Point Reyes Light - September 23, 1999
County health officials put on administrative leave
The chief and another official with Marin County's Environmental Health Services - two men who have had a large share of authority over sewage and waste issues in West Marin - have been placed on administrative leave by their new boss and could be losing their jobs.
Ed Stewart, chief of Environmental Health Services and a county employee for 27 years, and staffer Dave Mesagno were placed on paid administrative leave Friday by the director of the Marin County Community Development Agency, Alex Hinds.
Mesagno had been reassigned in May to a position involving restaurant kitchen inspections after working 16 years in the department's Land Use and Solid Waste section, which regulates septic and other wastewater systems for the County of Marin.

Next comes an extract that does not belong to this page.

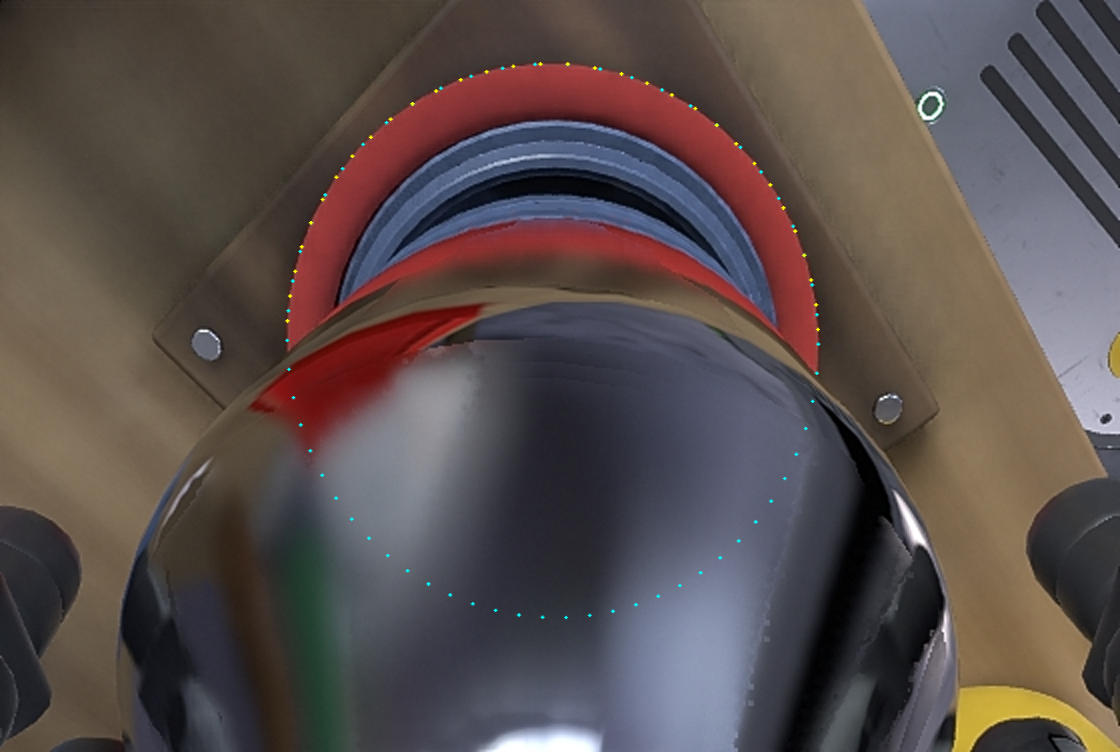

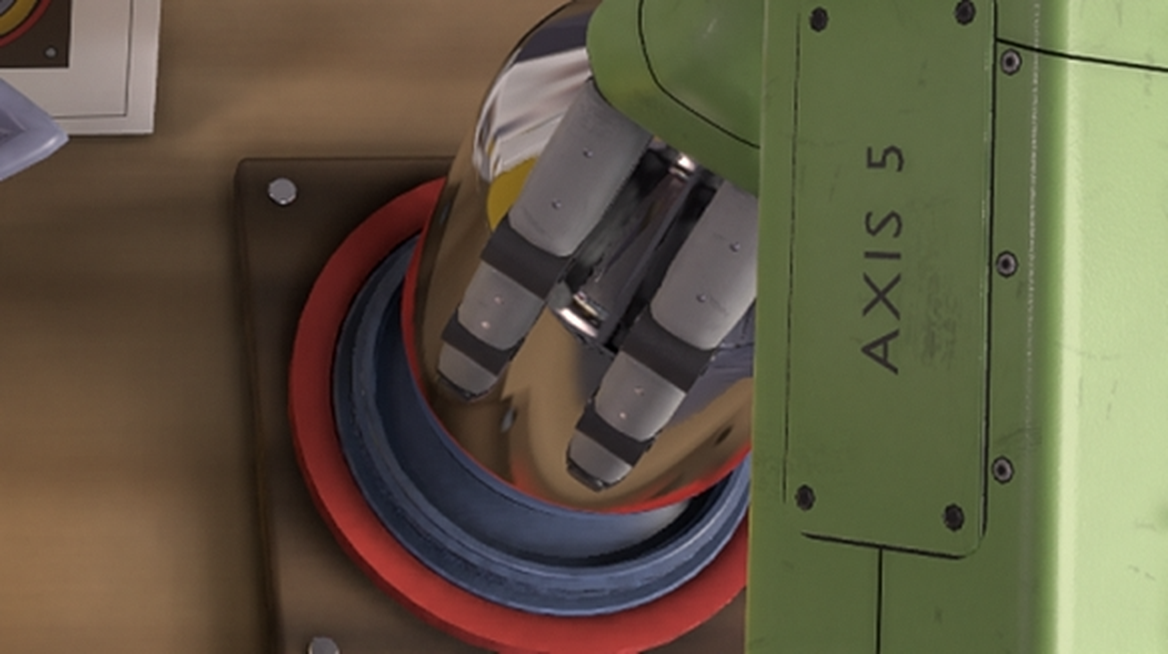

Both Mesagno and Stewart protested the move by filing formal grievances with the county. Last month, Stewart told The Light that he suspected county supervisors had pressured Hinds into shaking up Environmental Health Services to make the office more friendly towards certain business applicants.
However, on the condition of anonymity, several West Marin business owners with recent septic and sewage-treatment applications told The Light this week they were in fact angry with Supervisor Steve Kinsey, who they said never did much at all to help them negotiate the often byzantine byways of Environmental Health.
Indeed, one of West Marin's organic food producers said he came very close to leaving Marin because of unreasonable demands by Environmental Health Services.
Hinds insisted this week that Mesagno's reassignment and the decision to put the two men on leave were based entirely on complaints he had heard about their performance before he took his post six months ago. "The decision to place them on paid administrative leave was in response to issues that had been raised prior to my employment by the county in March," he said.
Since taking the top job at the county Community Development Agency, Hinds has pledged to improve public service at the planning department and offered to jump on the third-rail of current West Marin politics - growth, and the septic regulations that have served as a de facto limit on growth.
Although Hinds declined to give any specific reasons for suspending the two employees, he said the decision had nothing to do with his plans to review county septic regulations or the grievances the two men filed in response to Mesagno's reassignment.
Other staff members are filling in for Mesagno during his leave, Hinds said. Bruce McCarthy, the environmental health specialist who swapped jobs with Mesagno in May, has been named acting chief of Environmental Health.
Hinds said he will decide within the next two weeks whether to fire Stewart and Mesagno. Whatever his decision, the two officials can appeal it to the county Personnel Commission, whose decision then can be appealed to the Board of Supervisors.